= Johann Georg Ahle =

German composer (1651–1706)

Johann Georg Ahle (June 1651 – 2 December 1706) was a German composer, organist, theorist, and Protestant church musician.

==Biography==
Ahle was born at Mühlhausen. His father was Johann Rudolph Ahle, who supplied him with early musical training. At the age of 23 he succeeded his late father at the post of organist at St. Blaise's in Mühlhausen; J.S. Bach would later hold this post. In 1671 his first book of arias was published, Neues Zehn Geistlicher Arien; all copies of this work are now lost, though a fragment survives. He, like his father, also became a city councilman in Mühlhausen. In 1680 he was named poet laureate by Emperor Leopold I.

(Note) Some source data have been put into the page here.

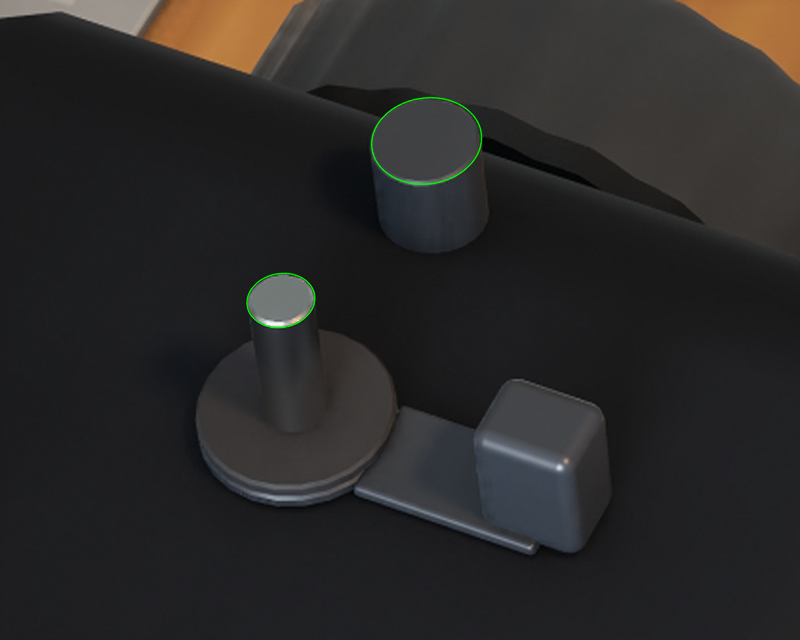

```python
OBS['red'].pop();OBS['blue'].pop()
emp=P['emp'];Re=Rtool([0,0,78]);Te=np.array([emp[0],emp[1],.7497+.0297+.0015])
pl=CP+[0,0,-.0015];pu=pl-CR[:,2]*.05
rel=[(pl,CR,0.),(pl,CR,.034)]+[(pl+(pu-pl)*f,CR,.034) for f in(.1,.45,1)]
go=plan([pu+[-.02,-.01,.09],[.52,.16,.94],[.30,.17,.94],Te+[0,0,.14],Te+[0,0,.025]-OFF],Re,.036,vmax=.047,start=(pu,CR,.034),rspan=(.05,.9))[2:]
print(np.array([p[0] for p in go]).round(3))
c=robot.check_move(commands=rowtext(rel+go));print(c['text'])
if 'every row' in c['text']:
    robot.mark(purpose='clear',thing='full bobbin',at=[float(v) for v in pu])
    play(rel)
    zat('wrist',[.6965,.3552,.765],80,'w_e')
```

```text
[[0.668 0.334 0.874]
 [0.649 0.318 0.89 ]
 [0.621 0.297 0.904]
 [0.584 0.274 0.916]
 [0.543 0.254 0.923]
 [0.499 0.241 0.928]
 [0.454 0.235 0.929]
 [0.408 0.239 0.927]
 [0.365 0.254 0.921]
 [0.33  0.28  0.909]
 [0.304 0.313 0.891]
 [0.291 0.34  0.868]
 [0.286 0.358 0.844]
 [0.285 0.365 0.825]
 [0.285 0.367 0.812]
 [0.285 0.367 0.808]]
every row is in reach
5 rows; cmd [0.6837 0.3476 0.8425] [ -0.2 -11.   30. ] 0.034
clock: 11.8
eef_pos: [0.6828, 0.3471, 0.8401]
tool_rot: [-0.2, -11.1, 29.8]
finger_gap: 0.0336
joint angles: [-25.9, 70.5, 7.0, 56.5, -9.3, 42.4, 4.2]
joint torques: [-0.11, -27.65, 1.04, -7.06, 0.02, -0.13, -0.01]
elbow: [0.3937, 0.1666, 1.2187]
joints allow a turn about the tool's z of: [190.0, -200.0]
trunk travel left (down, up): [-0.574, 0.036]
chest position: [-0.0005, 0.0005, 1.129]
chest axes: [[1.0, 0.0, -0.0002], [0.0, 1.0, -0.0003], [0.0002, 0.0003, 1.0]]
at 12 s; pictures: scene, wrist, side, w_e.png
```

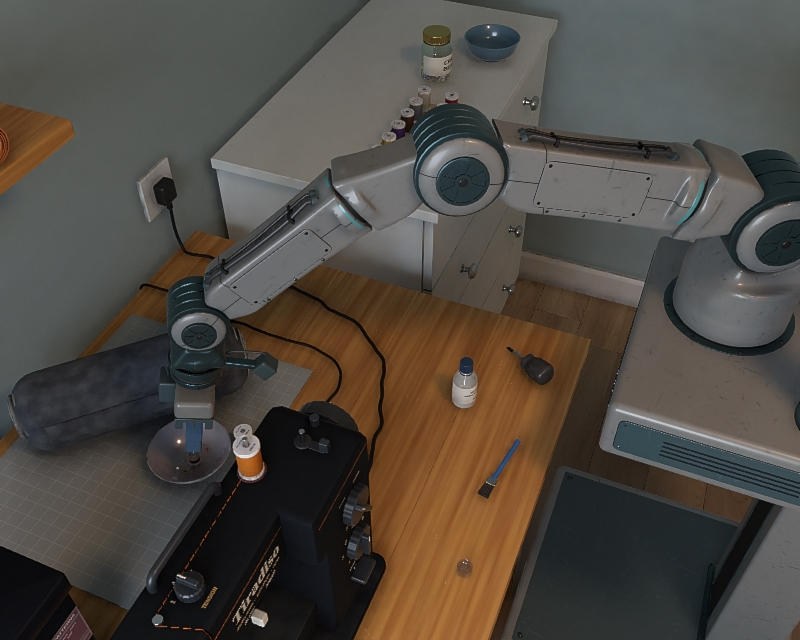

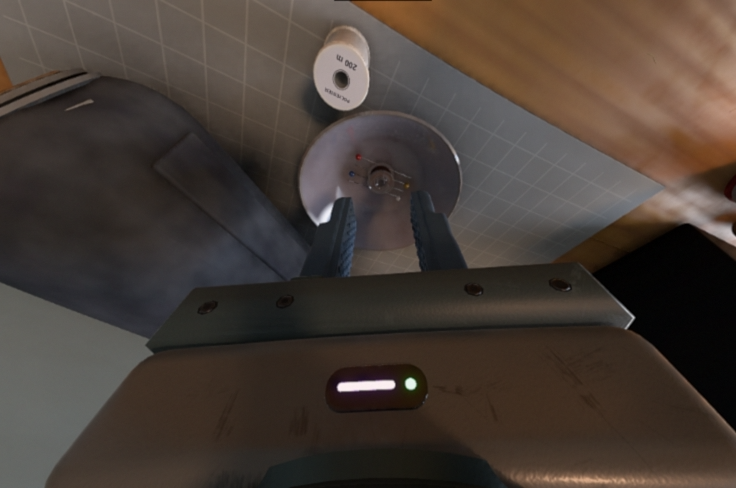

Ahle's most well-known theoretical treatise was Johan Georg Ahlens musikalisches Gespräche (1695–1701), published in four volumes. His works, many of which are lost, included sacred and secular choral works, as well as novels which incorporated songs or musical interludes.

==Bibliography==
Johann Georg Ahle, Schriften zur Musik [Music theoretical writings], edited by Markus Rathey, 2nd edition, Hildesheim: Olms, 2008

Markus Rathey, Johann Rudolph Ahle. 1625-1673. Lebensweg und Schaffen, Eisenach: Wagner, 1999

==Bibliography==
- Don Randel, The Harvard Biographical Dictionary of Music. Harvard, 1996, p. 8.